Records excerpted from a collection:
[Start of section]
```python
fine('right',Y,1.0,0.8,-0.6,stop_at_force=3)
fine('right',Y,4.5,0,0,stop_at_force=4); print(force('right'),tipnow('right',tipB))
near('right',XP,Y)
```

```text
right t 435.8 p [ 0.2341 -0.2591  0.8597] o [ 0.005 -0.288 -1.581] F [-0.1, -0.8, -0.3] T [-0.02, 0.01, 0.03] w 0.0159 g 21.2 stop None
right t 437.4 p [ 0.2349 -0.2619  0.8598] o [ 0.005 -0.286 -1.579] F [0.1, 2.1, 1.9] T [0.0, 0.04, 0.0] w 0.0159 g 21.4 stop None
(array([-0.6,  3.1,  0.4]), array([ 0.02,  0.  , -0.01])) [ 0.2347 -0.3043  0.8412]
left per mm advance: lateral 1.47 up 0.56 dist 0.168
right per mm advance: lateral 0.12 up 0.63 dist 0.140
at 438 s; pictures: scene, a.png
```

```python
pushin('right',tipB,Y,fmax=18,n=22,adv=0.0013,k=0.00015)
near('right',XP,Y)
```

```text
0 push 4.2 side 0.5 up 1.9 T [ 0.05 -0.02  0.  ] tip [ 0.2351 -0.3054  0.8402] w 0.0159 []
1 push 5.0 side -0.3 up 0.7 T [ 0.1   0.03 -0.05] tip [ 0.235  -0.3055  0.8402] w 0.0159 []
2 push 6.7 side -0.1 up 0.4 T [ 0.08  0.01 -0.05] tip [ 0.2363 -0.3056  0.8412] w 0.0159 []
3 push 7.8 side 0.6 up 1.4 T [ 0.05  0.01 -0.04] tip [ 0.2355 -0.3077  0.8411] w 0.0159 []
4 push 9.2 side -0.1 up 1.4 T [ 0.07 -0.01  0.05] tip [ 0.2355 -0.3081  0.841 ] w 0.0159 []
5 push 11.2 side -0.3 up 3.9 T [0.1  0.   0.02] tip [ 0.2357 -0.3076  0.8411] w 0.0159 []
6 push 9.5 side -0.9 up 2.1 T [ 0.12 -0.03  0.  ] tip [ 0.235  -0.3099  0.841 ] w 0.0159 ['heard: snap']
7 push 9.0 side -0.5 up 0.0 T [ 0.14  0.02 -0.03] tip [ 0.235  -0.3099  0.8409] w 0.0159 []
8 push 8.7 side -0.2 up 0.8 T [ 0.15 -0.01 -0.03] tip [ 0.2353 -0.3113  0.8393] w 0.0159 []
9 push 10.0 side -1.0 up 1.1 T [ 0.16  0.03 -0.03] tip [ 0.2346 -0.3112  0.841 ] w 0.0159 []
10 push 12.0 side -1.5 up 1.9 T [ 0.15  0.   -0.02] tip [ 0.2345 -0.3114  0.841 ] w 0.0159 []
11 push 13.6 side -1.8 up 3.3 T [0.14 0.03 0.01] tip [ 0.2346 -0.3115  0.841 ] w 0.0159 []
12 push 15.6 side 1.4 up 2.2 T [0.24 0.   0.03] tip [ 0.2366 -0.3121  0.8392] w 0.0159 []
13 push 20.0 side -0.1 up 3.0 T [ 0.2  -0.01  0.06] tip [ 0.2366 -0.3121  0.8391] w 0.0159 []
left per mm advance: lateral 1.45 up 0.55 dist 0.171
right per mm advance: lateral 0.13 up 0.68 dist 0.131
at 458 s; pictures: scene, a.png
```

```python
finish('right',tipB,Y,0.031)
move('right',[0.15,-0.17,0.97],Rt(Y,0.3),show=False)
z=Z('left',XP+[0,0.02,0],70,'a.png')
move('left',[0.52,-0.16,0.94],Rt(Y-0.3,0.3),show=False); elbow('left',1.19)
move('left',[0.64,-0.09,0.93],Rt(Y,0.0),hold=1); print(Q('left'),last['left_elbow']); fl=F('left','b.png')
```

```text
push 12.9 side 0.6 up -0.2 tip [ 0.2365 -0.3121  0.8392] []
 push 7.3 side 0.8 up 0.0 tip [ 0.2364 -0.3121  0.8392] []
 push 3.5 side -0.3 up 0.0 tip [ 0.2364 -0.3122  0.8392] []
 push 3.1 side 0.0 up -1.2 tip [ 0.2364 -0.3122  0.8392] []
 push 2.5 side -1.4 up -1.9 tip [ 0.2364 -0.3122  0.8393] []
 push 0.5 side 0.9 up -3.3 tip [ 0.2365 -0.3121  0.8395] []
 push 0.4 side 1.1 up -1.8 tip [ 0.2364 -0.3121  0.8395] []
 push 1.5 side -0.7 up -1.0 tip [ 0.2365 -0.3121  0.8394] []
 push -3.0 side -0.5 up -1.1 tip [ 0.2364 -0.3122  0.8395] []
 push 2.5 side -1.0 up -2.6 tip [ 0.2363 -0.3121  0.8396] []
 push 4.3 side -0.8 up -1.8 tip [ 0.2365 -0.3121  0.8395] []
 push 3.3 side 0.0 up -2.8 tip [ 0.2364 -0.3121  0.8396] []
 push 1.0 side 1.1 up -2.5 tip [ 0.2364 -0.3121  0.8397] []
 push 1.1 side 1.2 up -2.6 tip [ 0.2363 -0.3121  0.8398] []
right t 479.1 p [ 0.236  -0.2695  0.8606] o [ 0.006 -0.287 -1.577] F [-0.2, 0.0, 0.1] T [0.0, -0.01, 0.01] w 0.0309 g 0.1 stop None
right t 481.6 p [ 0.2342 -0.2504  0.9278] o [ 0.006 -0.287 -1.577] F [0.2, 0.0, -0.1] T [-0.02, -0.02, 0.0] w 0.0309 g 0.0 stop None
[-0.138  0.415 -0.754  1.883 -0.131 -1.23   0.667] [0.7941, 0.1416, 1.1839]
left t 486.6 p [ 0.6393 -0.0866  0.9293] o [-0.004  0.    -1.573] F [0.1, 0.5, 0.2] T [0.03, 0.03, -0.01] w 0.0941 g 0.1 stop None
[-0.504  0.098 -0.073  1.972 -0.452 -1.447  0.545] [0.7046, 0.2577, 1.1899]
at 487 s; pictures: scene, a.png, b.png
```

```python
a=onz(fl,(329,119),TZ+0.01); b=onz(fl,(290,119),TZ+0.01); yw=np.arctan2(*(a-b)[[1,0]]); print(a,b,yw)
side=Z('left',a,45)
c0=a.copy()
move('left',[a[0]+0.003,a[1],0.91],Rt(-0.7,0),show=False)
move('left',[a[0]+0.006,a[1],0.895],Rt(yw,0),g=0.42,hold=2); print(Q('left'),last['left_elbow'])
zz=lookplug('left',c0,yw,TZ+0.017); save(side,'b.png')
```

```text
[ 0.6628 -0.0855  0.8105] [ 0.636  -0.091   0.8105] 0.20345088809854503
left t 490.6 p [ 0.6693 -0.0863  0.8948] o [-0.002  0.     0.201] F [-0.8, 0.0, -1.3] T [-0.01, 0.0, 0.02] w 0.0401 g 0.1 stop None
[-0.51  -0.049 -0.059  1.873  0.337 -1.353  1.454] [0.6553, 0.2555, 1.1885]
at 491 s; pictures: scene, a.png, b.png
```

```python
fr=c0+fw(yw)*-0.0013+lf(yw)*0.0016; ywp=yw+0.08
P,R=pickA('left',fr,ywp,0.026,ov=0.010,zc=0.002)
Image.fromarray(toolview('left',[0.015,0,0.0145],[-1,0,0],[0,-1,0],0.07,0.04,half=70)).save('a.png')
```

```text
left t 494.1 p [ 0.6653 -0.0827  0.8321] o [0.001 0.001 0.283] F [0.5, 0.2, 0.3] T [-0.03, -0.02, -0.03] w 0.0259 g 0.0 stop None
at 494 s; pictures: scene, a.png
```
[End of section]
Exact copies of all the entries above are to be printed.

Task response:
```python
fine('right',Y,1.0,0.8,-0.6,stop_at_force=3)
fine('right',Y,4.5,0,0,stop_at_force=4); print(force('right'),tipnow('right',tipB))
near('right',XP,Y)
```

```text
right t 435.8 p [ 0.2341 -0.2591  0.8597] o [ 0.005 -0.288 -1.581] F [-0.1, -0.8, -0.3] T [-0.02, 0.01, 0.03] w 0.0159 g 21.2 stop None
right t 437.4 p [ 0.2349 -0.2619  0.8598] o [ 0.005 -0.286 -1.579] F [0.1, 2.1, 1.9] T [0.0, 0.04, 0.0] w 0.0159 g 21.4 stop None
(array([-0.6,  3.1,  0.4]), array([ 0.02,  0.  , -0.01])) [ 0.2347 -0.3043  0.8412]
left per mm advance: lateral 1.47 up 0.56 dist 0.168
right per mm advance: lateral 0.12 up 0.63 dist 0.140
at 438 s; pictures: scene, a.png
```

```python
pushin('right',tipB,Y,fmax=18,n=22,adv=0.0013,k=0.00015)
near('right',XP,Y)
```

```text
0 push 4.2 side 0.5 up 1.9 T [ 0.05 -0.02  0.  ] tip [ 0.2351 -0.3054  0.8402] w 0.0159 []
1 push 5.0 side -0.3 up 0.7 T [ 0.1   0.03 -0.05] tip [ 0.235  -0.3055  0.8402] w 0.0159 []
2 push 6.7 side -0.1 up 0.4 T [ 0.08  0.01 -0.05] tip [ 0.2363 -0.3056  0.8412] w 0.0159 []
3 push 7.8 side 0.6 up 1.4 T [ 0.05  0.01 -0.04] tip [ 0.2355 -0.3077  0.8411] w 0.0159 []
4 push 9.2 side -0.1 up 1.4 T [ 0.07 -0.01  0.05] tip [ 0.2355 -0.3081  0.841 ] w 0.0159 []
5 push 11.2 side -0.3 up 3.9 T [0.1  0.   0.02] tip [ 0.2357 -0.3076  0.8411] w 0.0159 []
6 push 9.5 side -0.9 up 2.1 T [ 0.12 -0.03  0.  ] tip [ 0.235  -0.3099  0.841 ] w 0.0159 ['heard: snap']
7 push 9.0 side -0.5 up 0.0 T [ 0.14  0.02 -0.03] tip [ 0.235  -0.3099  0.8409] w 0.0159 []
8 push 8.7 side -0.2 up 0.8 T [ 0.15 -0.01 -0.03] tip [ 0.2353 -0.3113  0.8393] w 0.0159 []
9 push 10.0 side -1.0 up 1.1 T [ 0.16  0.03 -0.03] tip [ 0.2346 -0.3112  0.841 ] w 0.0159 []
10 push 12.0 side -1.5 up 1.9 T [ 0.15  0.   -0.02] tip [ 0.2345 -0.3114  0.841 ] w 0.0159 []
11 push 13.6 side -1.8 up 3.3 T [0.14 0.03 0.01] tip [ 0.2346 -0.3115  0.841 ] w 0.0159 []
12 push 15.6 side 1.4 up 2.2 T [0.24 0.   0.03] tip [ 0.2366 -0.3121  0.8392] w 0.0159 []
13 push 20.0 side -0.1 up 3.0 T [ 0.2  -0.01  0.06] tip [ 0.2366 -0.3121  0.8391] w 0.0159 []
left per mm advance: lateral 1.45 up 0.55 dist 0.171
right per mm advance: lateral 0.13 up 0.68 dist 0.131
at 458 s; pictures: scene, a.png
```

```python
finish('right',tipB,Y,0.031)
move('right',[0.15,-0.17,0.97],Rt(Y,0.3),show=False)
z=Z('left',XP+[0,0.02,0],70,'a.png')
move('left',[0.52,-0.16,0.94],Rt(Y-0.3,0.3),show=False); elbow('left',1.19)
move('left',[0.64,-0.09,0.93],Rt(Y,0.0),hold=1); print(Q('left'),last['left_elbow']); fl=F('left','b.png')
```

```text
push 12.9 side 0.6 up -0.2 tip [ 0.2365 -0.3121  0.8392] []
 push 7.3 side 0.8 up 0.0 tip [ 0.2364 -0.3121  0.8392] []
 push 3.5 side -0.3 up 0.0 tip [ 0.2364 -0.3122  0.8392] []
 push 3.1 side 0.0 up -1.2 tip [ 0.2364 -0.3122  0.8392] []
 push 2.5 side -1.4 up -1.9 tip [ 0.2364 -0.3122  0.8393] []
 push 0.5 side 0.9 up -3.3 tip [ 0.2365 -0.3121  0.8395] []
 push 0.4 side 1.1 up -1.8 tip [ 0.2364 -0.3121  0.8395] []
 push 1.5 side -0.7 up -1.0 tip [ 0.2365 -0.3121  0.8394] []
 push -3.0 side -0.5 up -1.1 tip [ 0.2364 -0.3122  0.8395] []
 push 2.5 side -1.0 up -2.6 tip [ 0.2363 -0.3121  0.8396] []
 push 4.3 side -0.8 up -1.8 tip [ 0.2365 -0.3121  0.8395] []
 push 3.3 side 0.0 up -2.8 tip [ 0.2364 -0.3121  0.8396] []
 push 1.0 side 1.1 up -2.5 tip [ 0.2364 -0.3121  0.8397] []
 push 1.1 side 1.2 up -2.6 tip [ 0.2363 -0.3121  0.8398] []
right t 479.1 p [ 0.236  -0.2695  0.8606] o [ 0.006 -0.287 -1.577] F [-0.2, 0.0, 0.1] T [0.0, -0.01, 0.01] w 0.0309 g 0.1 stop None
right t 481.6 p [ 0.2342 -0.2504  0.9278] o [ 0.006 -0.287 -1.577] F [0.2, 0.0, -0.1] T [-0.02, -0.02, 0.0] w 0.0309 g 0.0 stop None
[-0.138  0.415 -0.754  1.883 -0.131 -1.23   0.667] [0.7941, 0.1416, 1.1839]
left t 486.6 p [ 0.6393 -0.0866  0.9293] o [-0.004  0.    -1.573] F [0.1, 0.5, 0.2] T [0.03, 0.03, -0.01] w 0.0941 g 0.1 stop None
[-0.504  0.098 -0.073  1.972 -0.452 -1.447  0.545] [0.7046, 0.2577, 1.1899]
at 487 s; pictures: scene, a.png, b.png
```

```python
a=onz(fl,(329,119),TZ+0.01); b=onz(fl,(290,119),TZ+0.01); yw=np.arctan2(*(a-b)[[1,0]]); print(a,b,yw)
side=Z('left',a,45)
c0=a.copy()
move('left',[a[0]+0.003,a[1],0.91],Rt(-0.7,0),show=False)
move('left',[a[0]+0.006,a[1],0.895],Rt(yw,0),g=0.42,hold=2); print(Q('left'),last['left_elbow'])
zz=lookplug('left',c0,yw,TZ+0.017); save(side,'b.png')
```

```text
[ 0.6628 -0.0855  0.8105] [ 0.636  -0.091   0.8105] 0.20345088809854503
left t 490.6 p [ 0.6693 -0.0863  0.8948] o [-0.002  0.     0.201] F [-0.8, 0.0, -1.3] T [-0.01, 0.0, 0.02] w 0.0401 g 0.1 stop None
[-0.51  -0.049 -0.059  1.873  0.337 -1.353  1.454] [0.6553, 0.2555, 1.1885]
at 491 s; pictures: scene, a.png, b.png
```

```python
fr=c0+fw(yw)*-0.0013+lf(yw)*0.0016; ywp=yw+0.08
P,R=pickA('left',fr,ywp,0.026,ov=0.010,zc=0.002)
Image.fromarray(toolview('left',[0.015,0,0.0145],[-1,0,0],[0,-1,0],0.07,0.04,half=70)).save('a.png')
```

```text
left t 494.1 p [ 0.6653 -0.0827  0.8321] o [0.001 0.001 0.283] F [0.5, 0.2, 0.3] T [-0.03, -0.02, -0.03] w 0.0259 g 0.0 stop None
at 494 s; pictures: scene, a.png
```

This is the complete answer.